Взяла пачку, чуть согнула, выпустила по одной из-под ногтя, они упруго щелкали, номера шли один за другим, вздохнула и возвратила.

— Начали?

Как жаль, что у нее мало шансов. Она расстегнула верхнюю пуговицу своего батника, и он положил на черный полированный столик розовенькую — красиво-то как. Она расстегнула еще пуговичку, он еще положил... Всего пять пуговичек спереди, еще две на рукавах — не густо.

— А на джинсах у меня молния!

— Платим аккордно. — И он выложил три десятки.

— Неправильно! Молния заменяет десять пуговиц.

Он добавил еще семь. Сколько теперь?
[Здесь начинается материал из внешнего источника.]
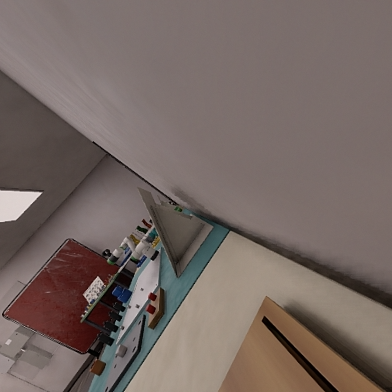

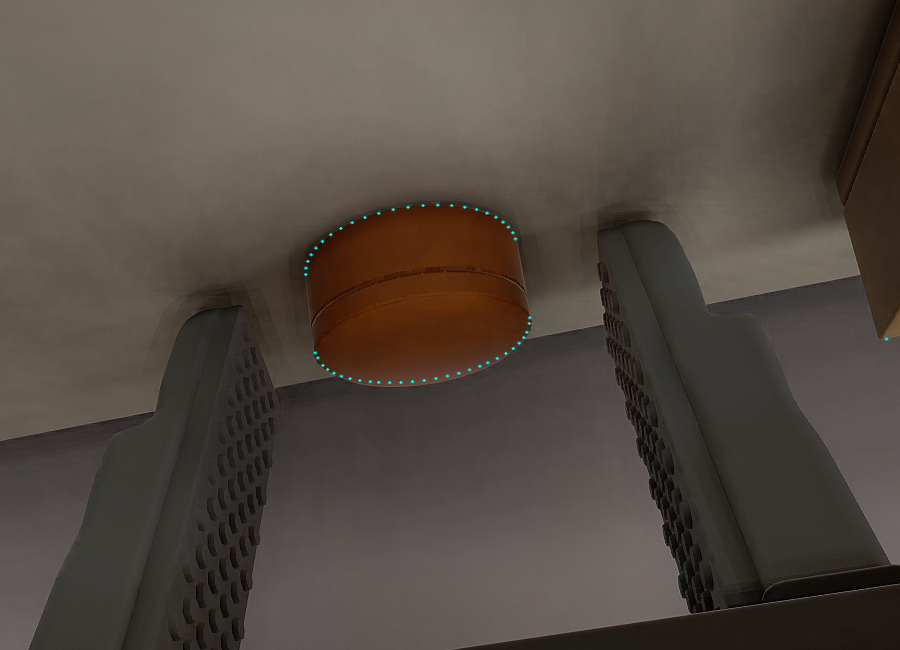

Мало, не набралось даже двухсот, а она осталась уже в трусиках без единой пуговицы, и на бюстгалтере всего два крючка.

— А теперь ставка удваивается.

Сзади на лифчике у нее два крючка — раз! — и он положил две десятки. — Раз! — и еще две десятки. Она уже все сняла — почти все, что делать?

Надо иметь голову на плечах.

— А теперь вы раздевайтесь! — Соски ее горели, спасу нет, она почесала ноготками, пусть он отвернется. — И за свою молнию тоже аккордно!

Он отдал ей всю пачку с маленькой просьбой — не выключать свет. Он втемную не играет, он платит только за то, что видит, за красоту.

— А что важнее, красота или деньги?

Разумеется, красота, а по мнению Сони, деньги, уж извините за откровенность, но спорить не будем.

Домой он, конечно, не поехал. Утром у нее все болело, а он вообще не мог встать. Она давала ему сначала таблетки от давления, а потом вызывала скорую, чтобы сделали укол. Кое-как Михаил Ефимович оклемался, выпил стопочку коньяка, ожил. Мало того, до прихода Ирины Григорьевны они сумели сыграть еще одну партию.